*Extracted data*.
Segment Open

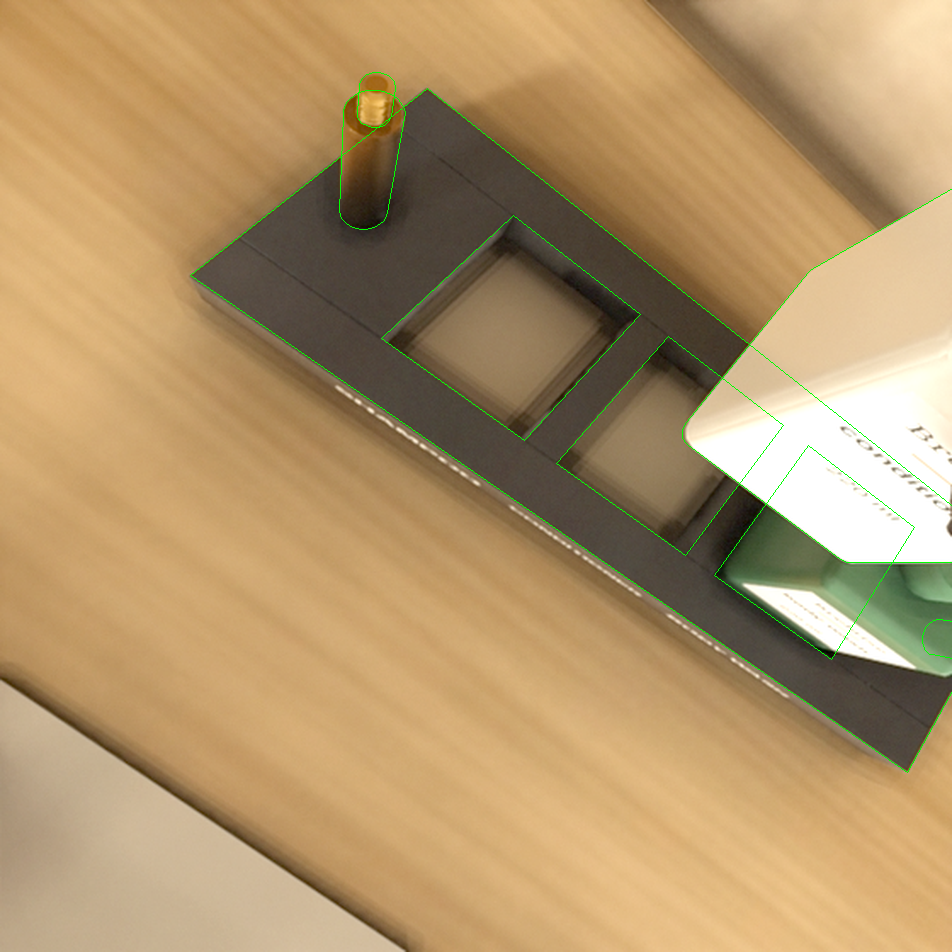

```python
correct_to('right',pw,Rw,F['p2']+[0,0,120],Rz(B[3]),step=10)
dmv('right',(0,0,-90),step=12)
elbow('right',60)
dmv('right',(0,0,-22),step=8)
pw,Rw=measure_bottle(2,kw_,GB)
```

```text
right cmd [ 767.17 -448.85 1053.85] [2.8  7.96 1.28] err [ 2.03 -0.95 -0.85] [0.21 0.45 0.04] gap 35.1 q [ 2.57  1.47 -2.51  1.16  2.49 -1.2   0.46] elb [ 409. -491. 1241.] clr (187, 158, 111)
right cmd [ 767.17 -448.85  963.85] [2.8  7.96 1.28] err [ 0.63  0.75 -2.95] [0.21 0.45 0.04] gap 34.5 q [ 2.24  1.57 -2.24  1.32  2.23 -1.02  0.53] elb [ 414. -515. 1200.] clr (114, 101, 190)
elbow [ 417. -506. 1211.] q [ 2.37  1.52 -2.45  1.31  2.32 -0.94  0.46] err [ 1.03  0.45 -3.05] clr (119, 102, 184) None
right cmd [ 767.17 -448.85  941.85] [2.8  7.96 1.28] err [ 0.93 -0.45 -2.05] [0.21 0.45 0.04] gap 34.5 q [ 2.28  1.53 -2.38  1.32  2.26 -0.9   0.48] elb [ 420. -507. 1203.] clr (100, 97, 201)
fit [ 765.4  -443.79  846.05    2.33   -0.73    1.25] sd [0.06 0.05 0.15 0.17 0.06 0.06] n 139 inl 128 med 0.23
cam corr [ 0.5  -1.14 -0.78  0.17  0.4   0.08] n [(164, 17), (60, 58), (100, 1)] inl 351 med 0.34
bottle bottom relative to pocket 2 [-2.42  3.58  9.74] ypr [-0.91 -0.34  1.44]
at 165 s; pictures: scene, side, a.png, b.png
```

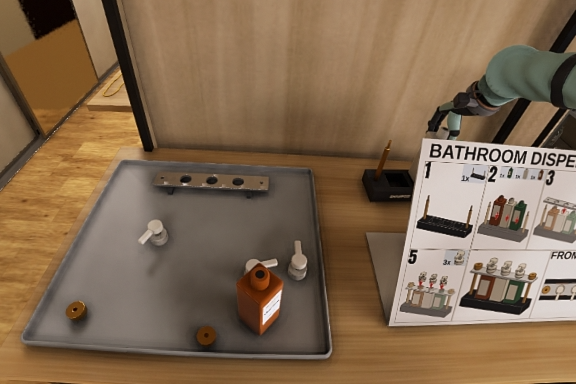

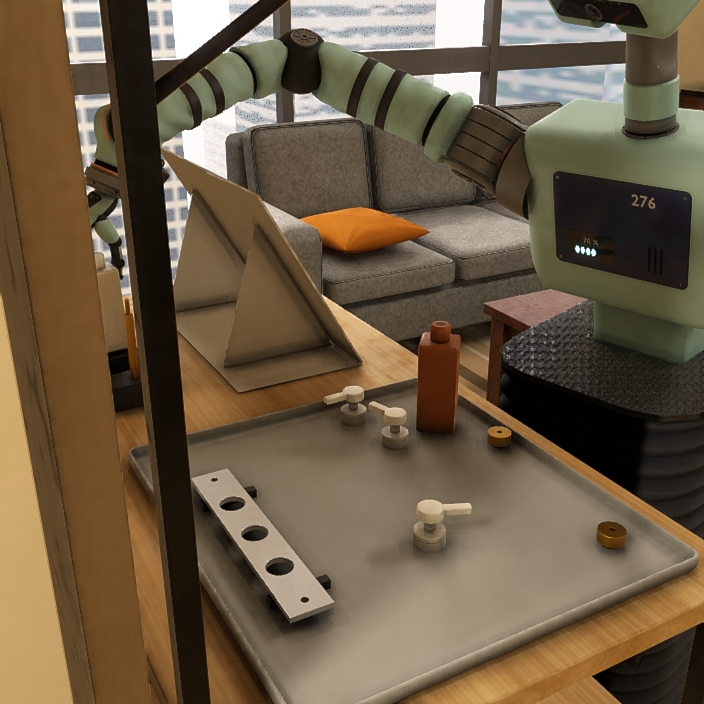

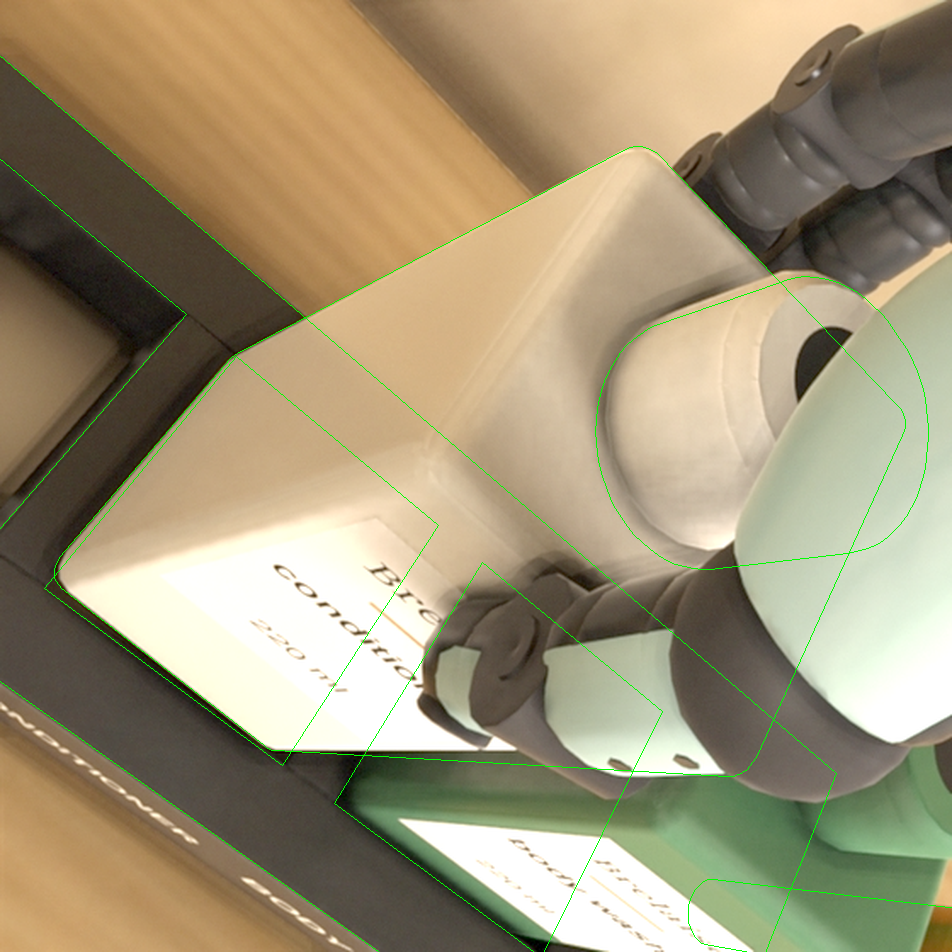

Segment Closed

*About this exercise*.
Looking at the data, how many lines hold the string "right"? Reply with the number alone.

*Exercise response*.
7